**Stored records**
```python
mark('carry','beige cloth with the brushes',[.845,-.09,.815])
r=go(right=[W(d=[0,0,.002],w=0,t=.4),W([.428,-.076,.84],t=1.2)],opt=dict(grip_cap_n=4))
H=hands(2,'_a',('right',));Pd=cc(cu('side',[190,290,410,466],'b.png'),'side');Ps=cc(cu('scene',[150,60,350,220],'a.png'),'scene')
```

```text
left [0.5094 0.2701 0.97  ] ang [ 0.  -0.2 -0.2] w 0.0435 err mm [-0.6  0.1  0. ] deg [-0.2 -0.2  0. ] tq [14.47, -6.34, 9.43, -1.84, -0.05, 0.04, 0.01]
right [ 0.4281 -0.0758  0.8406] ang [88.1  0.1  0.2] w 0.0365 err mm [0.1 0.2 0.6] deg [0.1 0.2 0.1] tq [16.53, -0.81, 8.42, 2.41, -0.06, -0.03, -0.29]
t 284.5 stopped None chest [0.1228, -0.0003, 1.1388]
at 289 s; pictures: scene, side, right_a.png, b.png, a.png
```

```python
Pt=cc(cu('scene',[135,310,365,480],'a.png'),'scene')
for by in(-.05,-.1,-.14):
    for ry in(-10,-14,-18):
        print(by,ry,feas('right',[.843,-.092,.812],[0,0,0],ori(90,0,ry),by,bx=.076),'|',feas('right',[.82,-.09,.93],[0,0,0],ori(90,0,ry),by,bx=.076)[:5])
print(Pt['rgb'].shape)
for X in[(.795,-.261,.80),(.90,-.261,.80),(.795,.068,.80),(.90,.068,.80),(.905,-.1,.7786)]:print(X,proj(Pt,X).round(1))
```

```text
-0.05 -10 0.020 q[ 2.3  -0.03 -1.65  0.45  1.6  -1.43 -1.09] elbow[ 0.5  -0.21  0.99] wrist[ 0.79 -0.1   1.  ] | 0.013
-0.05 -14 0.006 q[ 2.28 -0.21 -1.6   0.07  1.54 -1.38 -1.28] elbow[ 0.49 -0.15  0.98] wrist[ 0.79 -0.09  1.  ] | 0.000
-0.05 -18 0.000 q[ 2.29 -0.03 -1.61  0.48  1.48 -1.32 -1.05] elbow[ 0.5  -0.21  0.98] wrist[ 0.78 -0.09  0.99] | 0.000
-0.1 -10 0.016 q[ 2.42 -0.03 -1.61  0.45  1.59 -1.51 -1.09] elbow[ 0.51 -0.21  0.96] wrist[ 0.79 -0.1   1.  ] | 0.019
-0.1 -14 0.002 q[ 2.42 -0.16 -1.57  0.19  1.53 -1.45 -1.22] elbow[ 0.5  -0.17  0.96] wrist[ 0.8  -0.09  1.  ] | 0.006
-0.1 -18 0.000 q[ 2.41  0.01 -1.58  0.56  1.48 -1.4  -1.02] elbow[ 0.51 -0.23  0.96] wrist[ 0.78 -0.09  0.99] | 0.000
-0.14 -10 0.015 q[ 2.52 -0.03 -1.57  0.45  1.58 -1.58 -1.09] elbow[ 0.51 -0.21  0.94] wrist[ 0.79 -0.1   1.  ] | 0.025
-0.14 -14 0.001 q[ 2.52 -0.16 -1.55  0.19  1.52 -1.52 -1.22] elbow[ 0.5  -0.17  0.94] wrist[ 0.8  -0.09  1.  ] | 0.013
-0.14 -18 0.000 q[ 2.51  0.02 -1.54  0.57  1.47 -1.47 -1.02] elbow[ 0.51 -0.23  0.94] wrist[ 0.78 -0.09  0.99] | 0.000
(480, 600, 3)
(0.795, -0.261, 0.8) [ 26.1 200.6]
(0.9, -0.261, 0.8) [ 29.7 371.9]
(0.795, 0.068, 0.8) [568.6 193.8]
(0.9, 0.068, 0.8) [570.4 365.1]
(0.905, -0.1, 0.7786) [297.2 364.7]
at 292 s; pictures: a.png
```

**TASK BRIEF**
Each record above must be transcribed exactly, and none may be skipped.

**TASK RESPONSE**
```python
mark('carry','beige cloth with the brushes',[.845,-.09,.815])
r=go(right=[W(d=[0,0,.002],w=0,t=.4),W([.428,-.076,.84],t=1.2)],opt=dict(grip_cap_n=4))
H=hands(2,'_a',('right',));Pd=cc(cu('side',[190,290,410,466],'b.png'),'side');Ps=cc(cu('scene',[150,60,350,220],'a.png'),'scene')
```

```text
left [0.5094 0.2701 0.97  ] ang [ 0.  -0.2 -0.2] w 0.0435 err mm [-0.6  0.1  0. ] deg [-0.2 -0.2  0. ] tq [14.47, -6.34, 9.43, -1.84, -0.05, 0.04, 0.01]
right [ 0.4281 -0.0758  0.8406] ang [88.1  0.1  0.2] w 0.0365 err mm [0.1 0.2 0.6] deg [0.1 0.2 0.1] tq [16.53, -0.81, 8.42, 2.41, -0.06, -0.03, -0.29]
t 284.5 stopped None chest [0.1228, -0.0003, 1.1388]
at 289 s; pictures: scene, side, right_a.png, b.png, a.png
```

```python
Pt=cc(cu('scene',[135,310,365,480],'a.png'),'scene')
for by in(-.05,-.1,-.14):
    for ry in(-10,-14,-18):
        print(by,ry,feas('right',[.843,-.092,.812],[0,0,0],ori(90,0,ry),by,bx=.076),'|',feas('right',[.82,-.09,.93],[0,0,0],ori(90,0,ry),by,bx=.076)[:5])
print(Pt['rgb'].shape)
for X in[(.795,-.261,.80),(.90,-.261,.80),(.795,.068,.80),(.90,.068,.80),(.905,-.1,.7786)]:print(X,proj(Pt,X).round(1))
```

```text
-0.05 -10 0.020 q[ 2.3  -0.03 -1.65  0.45  1.6  -1.43 -1.09] elbow[ 0.5  -0.21  0.99] wrist[ 0.79 -0.1   1.  ] | 0.013
-0.05 -14 0.006 q[ 2.28 -0.21 -1.6   0.07  1.54 -1.38 -1.28] elbow[ 0.49 -0.15  0.98] wrist[ 0.79 -0.09  1.  ] | 0.000
-0.05 -18 0.000 q[ 2.29 -0.03 -1.61  0.48  1.48 -1.32 -1.05] elbow[ 0.5  -0.21  0.98] wrist[ 0.78 -0.09  0.99] | 0.000
-0.1 -10 0.016 q[ 2.42 -0.03 -1.61  0.45  1.59 -1.51 -1.09] elbow[ 0.51 -0.21  0.96] wrist[ 0.79 -0.1   1.  ] | 0.019
-0.1 -14 0.002 q[ 2.42 -0.16 -1.57  0.19  1.53 -1.45 -1.22] elbow[ 0.5  -0.17  0.96] wrist[ 0.8  -0.09  1.  ] | 0.006
-0.1 -18 0.000 q[ 2.41  0.01 -1.58  0.56  1.48 -1.4  -1.02] elbow[ 0.51 -0.23  0.96] wrist[ 0.78 -0.09  0.99] | 0.000
-0.14 -10 0.015 q[ 2.52 -0.03 -1.57  0.45  1.58 -1.58 -1.09] elbow[ 0.51 -0.21  0.94] wrist[ 0.79 -0.1   1.  ] | 0.025
-0.14 -14 0.001 q[ 2.52 -0.16 -1.55  0.19  1.52 -1.52 -1.22] elbow[ 0.5  -0.17  0.94] wrist[ 0.8  -0.09  1.  ] | 0.013
-0.14 -18 0.000 q[ 2.51  0.02 -1.54  0.57  1.47 -1.47 -1.02] elbow[ 0.51 -0.23  0.94] wrist[ 0.78 -0.09  0.99] | 0.000
(480, 600, 3)
(0.795, -0.261, 0.8) [ 26.1 200.6]
(0.9, -0.261, 0.8) [ 29.7 371.9]
(0.795, 0.068, 0.8) [568.6 193.8]
(0.9, 0.068, 0.8) [570.4 365.1]
(0.905, -0.1, 0.7786) [297.2 364.7]
at 292 s; pictures: a.png
```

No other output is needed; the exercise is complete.